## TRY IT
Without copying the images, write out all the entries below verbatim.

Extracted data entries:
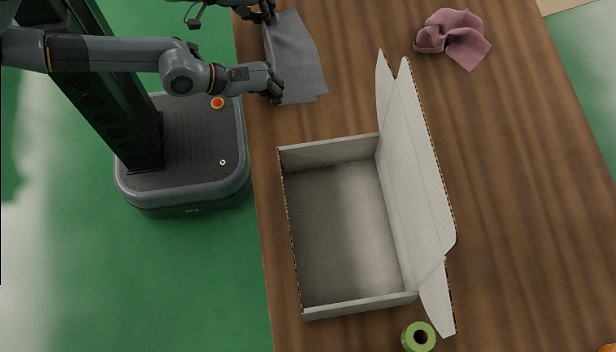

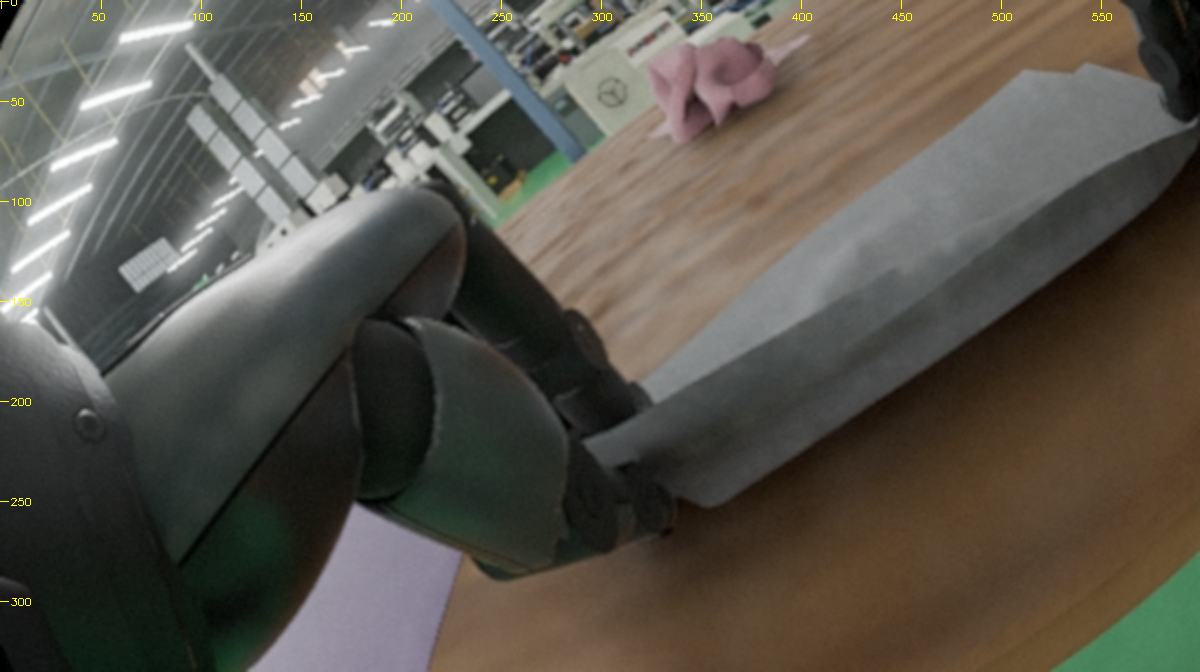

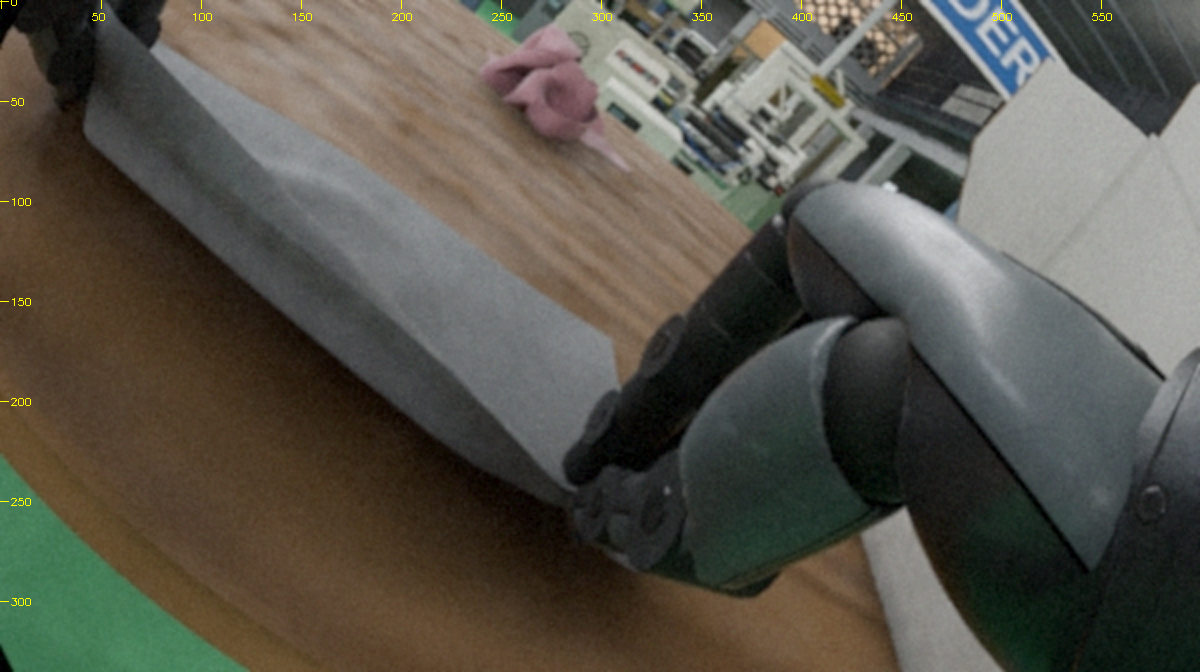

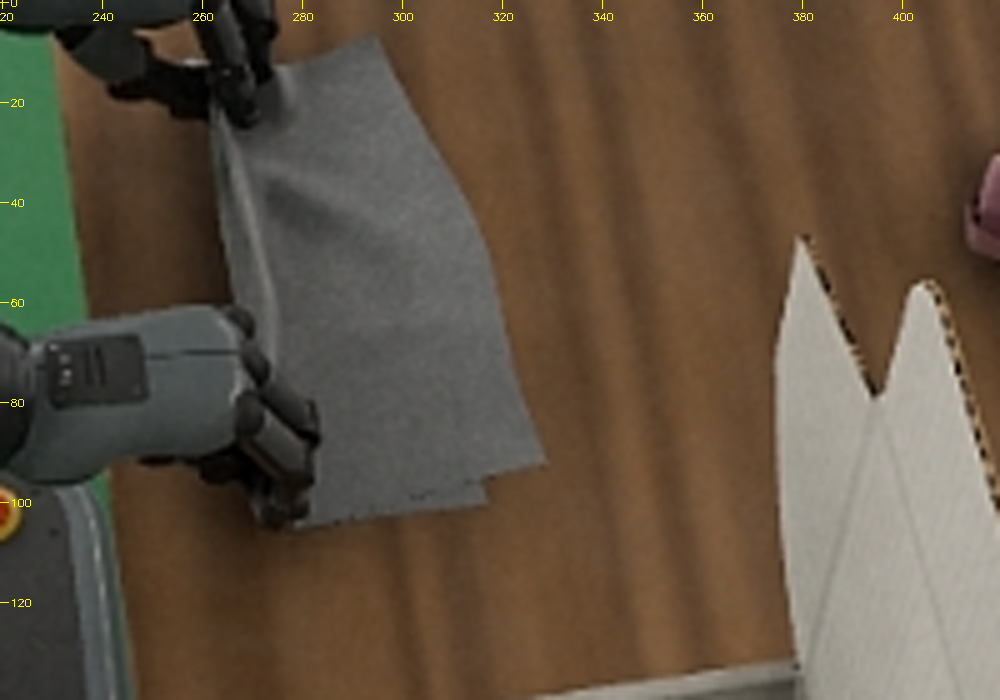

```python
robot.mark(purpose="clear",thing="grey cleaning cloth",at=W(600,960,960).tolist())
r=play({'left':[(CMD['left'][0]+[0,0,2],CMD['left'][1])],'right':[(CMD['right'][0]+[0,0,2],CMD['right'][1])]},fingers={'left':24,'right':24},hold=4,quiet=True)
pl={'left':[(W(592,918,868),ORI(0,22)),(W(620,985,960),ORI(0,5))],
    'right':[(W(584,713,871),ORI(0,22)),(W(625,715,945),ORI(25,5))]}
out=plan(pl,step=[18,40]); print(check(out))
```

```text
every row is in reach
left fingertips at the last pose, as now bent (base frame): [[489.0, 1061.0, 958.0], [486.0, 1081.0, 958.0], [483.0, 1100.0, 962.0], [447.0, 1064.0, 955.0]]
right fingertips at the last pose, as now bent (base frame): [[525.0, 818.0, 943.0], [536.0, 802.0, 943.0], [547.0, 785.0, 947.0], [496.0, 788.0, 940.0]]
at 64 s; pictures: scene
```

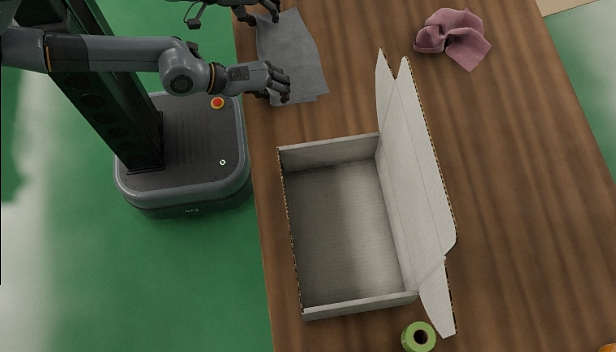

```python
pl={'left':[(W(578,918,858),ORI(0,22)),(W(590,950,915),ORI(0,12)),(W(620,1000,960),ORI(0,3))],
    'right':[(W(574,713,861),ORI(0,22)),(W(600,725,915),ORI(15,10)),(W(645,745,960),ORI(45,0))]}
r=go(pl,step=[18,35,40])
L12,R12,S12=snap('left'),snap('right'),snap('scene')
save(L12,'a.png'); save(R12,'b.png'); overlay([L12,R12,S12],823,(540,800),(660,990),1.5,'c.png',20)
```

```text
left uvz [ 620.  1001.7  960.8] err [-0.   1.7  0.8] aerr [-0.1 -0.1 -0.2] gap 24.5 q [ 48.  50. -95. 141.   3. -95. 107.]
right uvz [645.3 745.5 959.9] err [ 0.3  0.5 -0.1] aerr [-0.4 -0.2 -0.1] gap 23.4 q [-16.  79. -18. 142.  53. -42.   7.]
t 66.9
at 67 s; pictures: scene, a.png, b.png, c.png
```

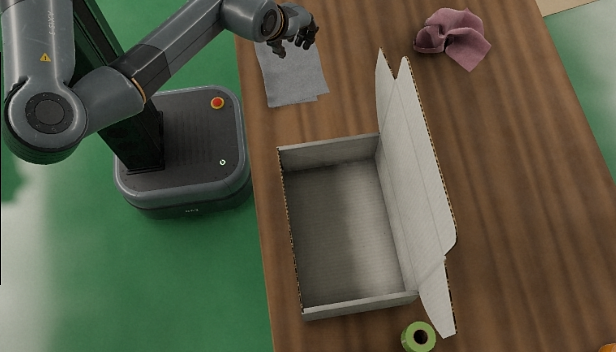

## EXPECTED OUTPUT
```python
robot.mark(purpose="clear",thing="grey cleaning cloth",at=W(600,960,960).tolist())
r=play({'left':[(CMD['left'][0]+[0,0,2],CMD['left'][1])],'right':[(CMD['right'][0]+[0,0,2],CMD['right'][1])]},fingers={'left':24,'right':24},hold=4,quiet=True)
pl={'left':[(W(592,918,868),ORI(0,22)),(W(620,985,960),ORI(0,5))],
    'right':[(W(584,713,871),ORI(0,22)),(W(625,715,945),ORI(25,5))]}
out=plan(pl,step=[18,40]); print(check(out))
```

```text
every row is in reach
left fingertips at the last pose, as now bent (base frame): [[489.0, 1061.0, 958.0], [486.0, 1081.0, 958.0], [483.0, 1100.0, 962.0], [447.0, 1064.0, 955.0]]
right fingertips at the last pose, as now bent (base frame): [[525.0, 818.0, 943.0], [536.0, 802.0, 943.0], [547.0, 785.0, 947.0], [496.0, 788.0, 940.0]]
at 64 s; pictures: scene
```


```python
pl={'left':[(W(578,918,858),ORI(0,22)),(W(590,950,915),ORI(0,12)),(W(620,1000,960),ORI(0,3))],
    'right':[(W(574,713,861),ORI(0,22)),(W(600,725,915),ORI(15,10)),(W(645,745,960),ORI(45,0))]}
r=go(pl,step=[18,35,40])
L12,R12,S12=snap('left'),snap('right'),snap('scene')
save(L12,'a.png'); save(R12,'b.png'); overlay([L12,R12,S12],823,(540,800),(660,990),1.5,'c.png',20)
```

```text
left uvz [ 620.  1001.7  960.8] err [-0.   1.7  0.8] aerr [-0.1 -0.1 -0.2] gap 24.5 q [ 48.  50. -95. 141.   3. -95. 107.]
right uvz [645.3 745.5 959.9] err [ 0.3  0.5 -0.1] aerr [-0.4 -0.2 -0.1] gap 23.4 q [-16.  79. -18. 142.  53. -42.   7.]
t 66.9
at 67 s; pictures: scene, a.png, b.png, c.png
```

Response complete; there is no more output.